Apr 10, 2019 News
The Board of Commissioners of the Competition and Consumer Affairs Commission (CCAC) recently ruled against six suppliers who were found guilty of committing several breaches of the Consumer Affairs Act of 2011. This was disclosed by the CCAC’s Public Relations Officer Allison Parker in an interview yesterday.
According to Ms. Parker, the cases were forwarded to the Board of Commissioners after efforts to have the suppliers agree to voluntary compliance at the level of the Consumer Affairs Unit proved unsuccessful.
The errant suppliers were each instructed to refund various sums of monies to the complainants.
Selena Auto Sales was instructed to refund consumers Mr. Devon Chance and Savitri Bissondyal the sums of $686,100 and $790,000 respectively. In both cases the Commission found “there was a failure on the part of the supplier to permit the return of defective goods under Section 22 of the Consumer Affairs Act. The complainants were both sold Toyota minibuses which were defective.
Triple “A” Furniture/Cassandra Wilson, was paid by consumer Devika Persaud for the purchase of a wardrobe which was found to be poorly constructed resulting in several defects.
Netsurf CCTV Security was instructed to refund the sum of $276,000 to Kurtis Davis for “acting unscrupulously by failing to supply goods as described, by supplying materially different goods from those ordered, and by failing to complete the installation of the security system competently.”
Building contractor Nazir Ali of Tuschen, East Bank Essequibo, even though paid, failed to complete construction work on the property of Shrijayanti Persaud.
Issac Investment sold a defective cellular phone to Shawn Singh and, contrary to the provisions of the Consumer Affairs Act, refused to refund the consumer the sum of $50,000 which was paid for the item.
One supplier has since honoured the ruling of the Commission and has refunded the sum of $22,000 to complainant Lisa Ramcharran, for unfinished decorative work at a wedding reception venue and church.

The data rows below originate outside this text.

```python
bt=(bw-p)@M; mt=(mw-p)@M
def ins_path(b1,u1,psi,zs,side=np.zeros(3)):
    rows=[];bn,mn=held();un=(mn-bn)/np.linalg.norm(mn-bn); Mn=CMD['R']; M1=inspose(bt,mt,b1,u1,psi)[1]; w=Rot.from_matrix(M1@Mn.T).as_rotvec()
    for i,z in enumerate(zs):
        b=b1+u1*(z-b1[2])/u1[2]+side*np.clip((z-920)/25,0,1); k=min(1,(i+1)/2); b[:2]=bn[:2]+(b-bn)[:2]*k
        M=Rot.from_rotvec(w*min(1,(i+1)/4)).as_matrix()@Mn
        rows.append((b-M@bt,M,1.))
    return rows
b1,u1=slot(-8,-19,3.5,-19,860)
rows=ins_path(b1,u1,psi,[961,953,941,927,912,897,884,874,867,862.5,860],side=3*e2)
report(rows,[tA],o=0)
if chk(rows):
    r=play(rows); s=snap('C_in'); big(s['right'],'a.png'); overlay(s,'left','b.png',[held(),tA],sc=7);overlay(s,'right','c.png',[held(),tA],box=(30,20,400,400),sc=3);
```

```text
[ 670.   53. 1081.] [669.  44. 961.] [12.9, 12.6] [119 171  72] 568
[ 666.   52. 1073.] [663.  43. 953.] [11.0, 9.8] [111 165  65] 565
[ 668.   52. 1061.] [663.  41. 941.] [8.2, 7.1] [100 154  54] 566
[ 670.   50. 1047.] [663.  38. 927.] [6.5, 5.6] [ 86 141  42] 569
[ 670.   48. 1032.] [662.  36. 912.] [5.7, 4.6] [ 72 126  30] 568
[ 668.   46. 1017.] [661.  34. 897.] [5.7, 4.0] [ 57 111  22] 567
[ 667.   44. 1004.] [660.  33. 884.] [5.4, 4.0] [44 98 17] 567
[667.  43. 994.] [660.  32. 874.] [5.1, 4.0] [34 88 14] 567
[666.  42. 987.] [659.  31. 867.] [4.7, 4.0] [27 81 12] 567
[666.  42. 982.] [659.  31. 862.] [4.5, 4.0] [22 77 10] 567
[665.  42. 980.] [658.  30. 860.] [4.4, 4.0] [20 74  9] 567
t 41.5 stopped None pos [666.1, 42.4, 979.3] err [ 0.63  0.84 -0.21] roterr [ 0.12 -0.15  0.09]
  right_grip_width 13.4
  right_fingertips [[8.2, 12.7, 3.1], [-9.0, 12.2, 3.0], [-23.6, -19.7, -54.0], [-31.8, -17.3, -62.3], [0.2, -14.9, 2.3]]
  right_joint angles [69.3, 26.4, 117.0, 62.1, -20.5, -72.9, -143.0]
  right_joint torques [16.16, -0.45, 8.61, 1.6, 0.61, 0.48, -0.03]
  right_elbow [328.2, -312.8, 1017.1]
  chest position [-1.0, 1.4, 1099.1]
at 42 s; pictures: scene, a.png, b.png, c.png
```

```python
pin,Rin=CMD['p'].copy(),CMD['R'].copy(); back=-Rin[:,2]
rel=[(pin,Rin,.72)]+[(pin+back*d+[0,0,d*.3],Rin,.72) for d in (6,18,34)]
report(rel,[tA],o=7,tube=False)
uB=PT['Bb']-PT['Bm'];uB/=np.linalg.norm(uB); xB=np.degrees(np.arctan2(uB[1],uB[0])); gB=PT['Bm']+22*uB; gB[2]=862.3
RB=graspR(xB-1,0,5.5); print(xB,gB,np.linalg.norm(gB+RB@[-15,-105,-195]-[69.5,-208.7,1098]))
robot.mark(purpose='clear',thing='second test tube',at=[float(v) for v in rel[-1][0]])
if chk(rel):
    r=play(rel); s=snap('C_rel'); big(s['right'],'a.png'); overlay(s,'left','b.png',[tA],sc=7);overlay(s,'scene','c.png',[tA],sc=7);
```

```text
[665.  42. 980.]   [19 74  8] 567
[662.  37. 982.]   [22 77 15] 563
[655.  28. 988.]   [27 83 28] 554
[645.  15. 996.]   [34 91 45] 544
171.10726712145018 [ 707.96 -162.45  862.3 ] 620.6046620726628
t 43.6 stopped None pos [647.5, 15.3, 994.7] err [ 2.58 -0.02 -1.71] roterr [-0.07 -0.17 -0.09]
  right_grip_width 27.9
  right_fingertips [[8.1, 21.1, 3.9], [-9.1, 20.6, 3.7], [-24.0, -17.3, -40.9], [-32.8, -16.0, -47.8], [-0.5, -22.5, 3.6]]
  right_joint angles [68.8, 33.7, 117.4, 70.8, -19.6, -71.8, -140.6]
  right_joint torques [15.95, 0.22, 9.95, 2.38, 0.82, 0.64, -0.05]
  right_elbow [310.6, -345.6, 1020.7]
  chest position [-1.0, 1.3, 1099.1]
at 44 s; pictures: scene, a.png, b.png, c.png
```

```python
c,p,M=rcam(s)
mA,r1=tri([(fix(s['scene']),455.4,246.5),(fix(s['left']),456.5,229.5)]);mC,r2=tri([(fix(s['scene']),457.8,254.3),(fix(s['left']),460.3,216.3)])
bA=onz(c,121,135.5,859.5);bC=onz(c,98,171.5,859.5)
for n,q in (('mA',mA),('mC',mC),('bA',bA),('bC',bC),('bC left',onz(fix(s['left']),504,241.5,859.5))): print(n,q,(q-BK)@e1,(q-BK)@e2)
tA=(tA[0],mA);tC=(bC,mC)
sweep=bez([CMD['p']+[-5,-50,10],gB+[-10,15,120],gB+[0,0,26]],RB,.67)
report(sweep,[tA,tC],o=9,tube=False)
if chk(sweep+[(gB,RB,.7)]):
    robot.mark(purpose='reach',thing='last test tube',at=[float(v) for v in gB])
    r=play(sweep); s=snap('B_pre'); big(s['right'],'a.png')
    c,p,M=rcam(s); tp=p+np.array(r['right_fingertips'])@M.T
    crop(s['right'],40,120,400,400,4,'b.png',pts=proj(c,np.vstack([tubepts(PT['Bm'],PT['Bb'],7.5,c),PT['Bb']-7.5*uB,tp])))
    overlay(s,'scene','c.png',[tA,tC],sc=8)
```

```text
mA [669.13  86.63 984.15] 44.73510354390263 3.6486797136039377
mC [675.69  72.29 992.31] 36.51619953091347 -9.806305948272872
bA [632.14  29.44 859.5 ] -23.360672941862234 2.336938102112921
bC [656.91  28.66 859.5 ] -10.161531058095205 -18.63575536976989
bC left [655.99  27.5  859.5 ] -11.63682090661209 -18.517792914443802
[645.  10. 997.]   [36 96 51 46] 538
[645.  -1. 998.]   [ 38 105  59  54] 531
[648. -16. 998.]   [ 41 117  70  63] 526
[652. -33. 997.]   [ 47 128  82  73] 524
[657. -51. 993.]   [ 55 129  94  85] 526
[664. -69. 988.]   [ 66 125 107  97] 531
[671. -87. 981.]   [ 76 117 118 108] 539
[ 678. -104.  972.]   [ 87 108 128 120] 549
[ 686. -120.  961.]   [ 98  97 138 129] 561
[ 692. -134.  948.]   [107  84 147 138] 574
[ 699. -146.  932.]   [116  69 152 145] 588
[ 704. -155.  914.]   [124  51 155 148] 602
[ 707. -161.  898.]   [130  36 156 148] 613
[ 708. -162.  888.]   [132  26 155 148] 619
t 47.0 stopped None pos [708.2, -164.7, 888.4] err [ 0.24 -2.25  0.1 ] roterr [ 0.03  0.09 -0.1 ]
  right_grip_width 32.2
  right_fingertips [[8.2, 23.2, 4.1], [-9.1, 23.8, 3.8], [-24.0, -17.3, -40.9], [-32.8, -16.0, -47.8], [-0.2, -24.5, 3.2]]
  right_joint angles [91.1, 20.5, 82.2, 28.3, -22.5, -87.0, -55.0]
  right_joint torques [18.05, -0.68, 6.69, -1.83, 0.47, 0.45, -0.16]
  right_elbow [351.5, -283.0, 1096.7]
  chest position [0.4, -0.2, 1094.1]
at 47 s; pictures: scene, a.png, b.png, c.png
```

The accumulated sum to be refunded to the affected consumers, totals $788,000.
Failure to honour the ruling of the Commission within 28 days of the order results in the supplier being sued for compensation and that the Director of Public Prosecutions be advised to prosecute the suppliers for the offences committed under the Consumer Affairs Act.
The Competition and Consumer Affairs Commission was established in 2006 and became fully operational in 2010. The Commission functions objectively in executing the laws governing two acts, namely the Competition and Fair-Trading Act No. 11, 2006 (CFTA) and the Consumer Affairs Act No. 13 2011 (CAA).
The Commission is an Agency of the Ministry of Business.